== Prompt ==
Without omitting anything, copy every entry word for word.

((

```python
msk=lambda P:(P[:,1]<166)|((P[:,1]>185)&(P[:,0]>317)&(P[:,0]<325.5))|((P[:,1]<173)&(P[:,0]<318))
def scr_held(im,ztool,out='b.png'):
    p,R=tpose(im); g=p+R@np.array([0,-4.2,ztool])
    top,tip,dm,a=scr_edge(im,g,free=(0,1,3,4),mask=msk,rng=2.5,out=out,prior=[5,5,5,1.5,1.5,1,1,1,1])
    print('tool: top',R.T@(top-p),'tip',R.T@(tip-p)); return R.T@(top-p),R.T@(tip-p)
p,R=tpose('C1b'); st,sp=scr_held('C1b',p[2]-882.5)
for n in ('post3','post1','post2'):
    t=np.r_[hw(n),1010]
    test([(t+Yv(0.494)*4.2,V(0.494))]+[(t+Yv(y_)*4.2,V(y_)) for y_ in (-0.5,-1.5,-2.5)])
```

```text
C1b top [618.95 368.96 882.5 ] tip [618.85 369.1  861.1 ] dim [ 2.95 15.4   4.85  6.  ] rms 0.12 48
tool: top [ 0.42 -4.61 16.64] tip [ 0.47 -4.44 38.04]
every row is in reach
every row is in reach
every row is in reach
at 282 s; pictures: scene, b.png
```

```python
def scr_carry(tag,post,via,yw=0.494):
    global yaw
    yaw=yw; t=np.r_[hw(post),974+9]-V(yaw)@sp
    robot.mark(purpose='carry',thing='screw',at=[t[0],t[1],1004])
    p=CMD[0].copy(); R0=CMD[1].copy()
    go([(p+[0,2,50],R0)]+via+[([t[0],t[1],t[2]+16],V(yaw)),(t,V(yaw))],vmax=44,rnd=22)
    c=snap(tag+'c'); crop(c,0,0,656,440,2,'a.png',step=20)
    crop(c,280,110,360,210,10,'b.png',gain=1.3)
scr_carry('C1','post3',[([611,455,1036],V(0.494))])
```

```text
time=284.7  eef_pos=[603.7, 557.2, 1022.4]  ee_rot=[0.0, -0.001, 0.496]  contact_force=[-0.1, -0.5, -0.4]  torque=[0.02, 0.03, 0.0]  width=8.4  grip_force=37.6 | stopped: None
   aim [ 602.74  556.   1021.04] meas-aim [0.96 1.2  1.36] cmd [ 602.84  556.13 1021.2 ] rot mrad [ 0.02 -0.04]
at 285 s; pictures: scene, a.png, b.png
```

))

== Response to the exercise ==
```python
msk=lambda P:(P[:,1]<166)|((P[:,1]>185)&(P[:,0]>317)&(P[:,0]<325.5))|((P[:,1]<173)&(P[:,0]<318))
def scr_held(im,ztool,out='b.png'):
    p,R=tpose(im); g=p+R@np.array([0,-4.2,ztool])
    top,tip,dm,a=scr_edge(im,g,free=(0,1,3,4),mask=msk,rng=2.5,out=out,prior=[5,5,5,1.5,1.5,1,1,1,1])
    print('tool: top',R.T@(top-p),'tip',R.T@(tip-p)); return R.T@(top-p),R.T@(tip-p)
p,R=tpose('C1b'); st,sp=scr_held('C1b',p[2]-882.5)
for n in ('post3','post1','post2'):
    t=np.r_[hw(n),1010]
    test([(t+Yv(0.494)*4.2,V(0.494))]+[(t+Yv(y_)*4.2,V(y_)) for y_ in (-0.5,-1.5,-2.5)])
```

```text
C1b top [618.95 368.96 882.5 ] tip [618.85 369.1  861.1 ] dim [ 2.95 15.4   4.85  6.  ] rms 0.12 48
tool: top [ 0.42 -4.61 16.64] tip [ 0.47 -4.44 38.04]
every row is in reach
every row is in reach
every row is in reach
at 282 s; pictures: scene, b.png
```

```python
def scr_carry(tag,post,via,yw=0.494):
    global yaw
    yaw=yw; t=np.r_[hw(post),974+9]-V(yaw)@sp
    robot.mark(purpose='carry',thing='screw',at=[t[0],t[1],1004])
    p=CMD[0].copy(); R0=CMD[1].copy()
    go([(p+[0,2,50],R0)]+via+[([t[0],t[1],t[2]+16],V(yaw)),(t,V(yaw))],vmax=44,rnd=22)
    c=snap(tag+'c'); crop(c,0,0,656,440,2,'a.png',step=20)
    crop(c,280,110,360,210,10,'b.png',gain=1.3)
scr_carry('C1','post3',[([611,455,1036],V(0.494))])
```

```text
time=284.7  eef_pos=[603.7, 557.2, 1022.4]  ee_rot=[0.0, -0.001, 0.496]  contact_force=[-0.1, -0.5, -0.4]  torque=[0.02, 0.03, 0.0]  width=8.4  grip_force=37.6 | stopped: None
   aim [ 602.74  556.   1021.04] meas-aim [0.96 1.2  1.36] cmd [ 602.84  556.13 1021.2 ] rot mrad [ 0.02 -0.04]
at 285 s; pictures: scene, a.png, b.png
```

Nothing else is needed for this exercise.